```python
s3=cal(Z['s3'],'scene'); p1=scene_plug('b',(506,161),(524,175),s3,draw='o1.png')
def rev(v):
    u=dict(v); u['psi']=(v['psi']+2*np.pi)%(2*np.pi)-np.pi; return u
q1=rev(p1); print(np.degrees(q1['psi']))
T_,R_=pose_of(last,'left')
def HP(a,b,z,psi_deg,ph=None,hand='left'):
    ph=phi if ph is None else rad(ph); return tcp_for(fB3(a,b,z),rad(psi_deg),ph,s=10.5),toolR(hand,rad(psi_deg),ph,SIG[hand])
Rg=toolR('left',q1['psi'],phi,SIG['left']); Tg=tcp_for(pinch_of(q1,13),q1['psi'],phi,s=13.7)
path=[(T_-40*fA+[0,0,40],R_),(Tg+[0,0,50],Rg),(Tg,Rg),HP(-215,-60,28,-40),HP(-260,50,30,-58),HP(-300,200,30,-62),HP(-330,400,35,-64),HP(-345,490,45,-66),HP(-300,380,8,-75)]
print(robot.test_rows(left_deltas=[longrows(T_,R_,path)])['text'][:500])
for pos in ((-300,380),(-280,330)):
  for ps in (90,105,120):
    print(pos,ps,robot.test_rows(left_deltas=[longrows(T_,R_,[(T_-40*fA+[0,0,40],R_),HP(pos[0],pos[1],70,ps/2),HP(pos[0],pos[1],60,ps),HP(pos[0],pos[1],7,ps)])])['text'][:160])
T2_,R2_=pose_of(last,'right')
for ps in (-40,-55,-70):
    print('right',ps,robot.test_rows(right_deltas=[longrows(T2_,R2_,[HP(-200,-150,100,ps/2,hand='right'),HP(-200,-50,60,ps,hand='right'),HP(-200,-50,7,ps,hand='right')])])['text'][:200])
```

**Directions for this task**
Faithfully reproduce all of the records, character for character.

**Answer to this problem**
```python
s3=cal(Z['s3'],'scene'); p1=scene_plug('b',(506,161),(524,175),s3,draw='o1.png')
def rev(v):
    u=dict(v); u['psi']=(v['psi']+2*np.pi)%(2*np.pi)-np.pi; return u
q1=rev(p1); print(np.degrees(q1['psi']))
T_,R_=pose_of(last,'left')
def HP(a,b,z,psi_deg,ph=None,hand='left'):
    ph=phi if ph is None else rad(ph); return tcp_for(fB3(a,b,z),rad(psi_deg),ph,s=10.5),toolR(hand,rad(psi_deg),ph,SIG[hand])
Rg=toolR('left',q1['psi'],phi,SIG['left']); Tg=tcp_for(pinch_of(q1,13),q1['psi'],phi,s=13.7)
path=[(T_-40*fA+[0,0,40],R_),(Tg+[0,0,50],Rg),(Tg,Rg),HP(-215,-60,28,-40),HP(-260,50,30,-58),HP(-300,200,30,-62),HP(-330,400,35,-64),HP(-345,490,45,-66),HP(-300,380,8,-75)]
print(robot.test_rows(left_deltas=[longrows(T_,R_,path)])['text'][:500])
for pos in ((-300,380),(-280,330)):
  for ps in (90,105,120):
    print(pos,ps,robot.test_rows(left_deltas=[longrows(T_,R_,[(T_-40*fA+[0,0,40],R_),HP(pos[0],pos[1],70,ps/2),HP(pos[0],pos[1],60,ps),HP(pos[0],pos[1],7,ps)])])['text'][:160])
T2_,R2_=pose_of(last,'right')
for ps in (-40,-55,-70):
    print('right',ps,robot.test_rows(right_deltas=[longrows(T2_,R2_,[HP(-200,-150,100,ps/2,hand='right'),HP(-200,-50,60,ps,hand='right'),HP(-200,-50,7,ps,hand='right')])])['text'][:200])
```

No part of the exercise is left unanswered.